Um absurdo que “coisifiquem” um ser vivo pleno, tirando-o de seu habitat, para dá-lo a crianças, como se um brinde fosse!

Quantos pais, em casos assim, não devem se livrar dos peixinhos na primeira oportunidade, já que o recebem num pequeno saco plástico com água, dependendo, naturalmente, da aquisição de um aquário para conservá-lo em casa. Se não o fazem, descartam-no, ainda no asfalto ou no vaso sanitário, sabe-se lá.

“Deus criou os pássaros; e os homens, as gaiolas”, dizia Rubem Alves. No caso dos peixes, os aquários, o cativeiro dos peixinhos “sobreviventes” – alguns, minúsculos, sem espaço até para que movam suas nadadeiras ou barbatanas.

beta2

Godofredo viveu por quase um ano mais, depois que chegou à minha casa. Pedi ao Gustavo que o deixasse de vez. Meu irmão se ausentaria da cidade outras vezes, e achei que o peixinho estaria mais bem assistido comigo.

Sempre que o alimentava, observava-o. E me entristecia. (“Para haver compaixão, é preciso estar triste. Porque compaixão é sentir a tristeza de um outro.”) Gustavo colocara pedras e um túnel de madeira no aquário para simular o fundo do mar, numa tentativa de deixar sua “casa” minimamente acolhedora. Mas qual o quê. A solidão e o sofrimento de Godofredo eram indescritíveis. Jamais experienciaria a amplitude e a intensidade de um lago natural. Estava condenado a viver para sempre entre quatro paredes de vidro.

Quando morreu, finalmente experimentou a liberdade. Lembro de ter acariciado suas escamas e reparado como nunca antes em quanto era bonito. Mas sua beleza pertencia à Natureza – não a mim ou a qualquer dos homens. Enterrei-o com dignidade num vaso de plantas de minha varanda.

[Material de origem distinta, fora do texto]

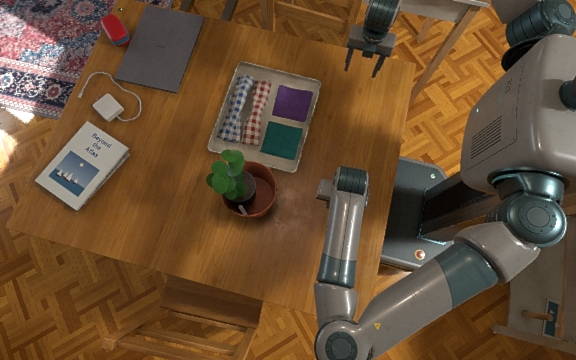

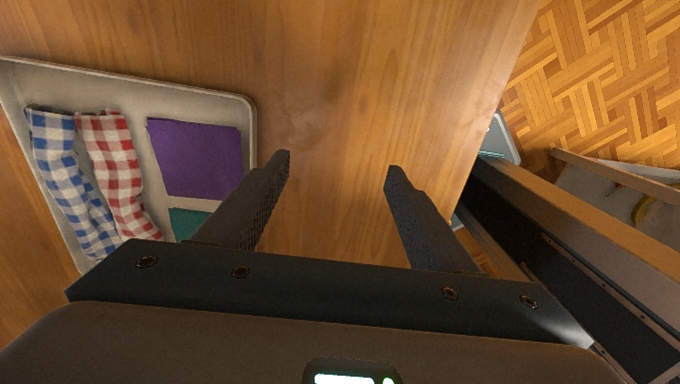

Não sem antes mentalizar uma oração em sua homenagem.

Godofredo foi o primeiro peixe de minha vida. E o último também.

Desde então, quando quero encontrar outros Godofredos, vou a um lago natural. E percebo-os ainda mais belos. Estão felizes!

Agora, mesmo sem ter nenhum, tenho todos os peixes do mundo.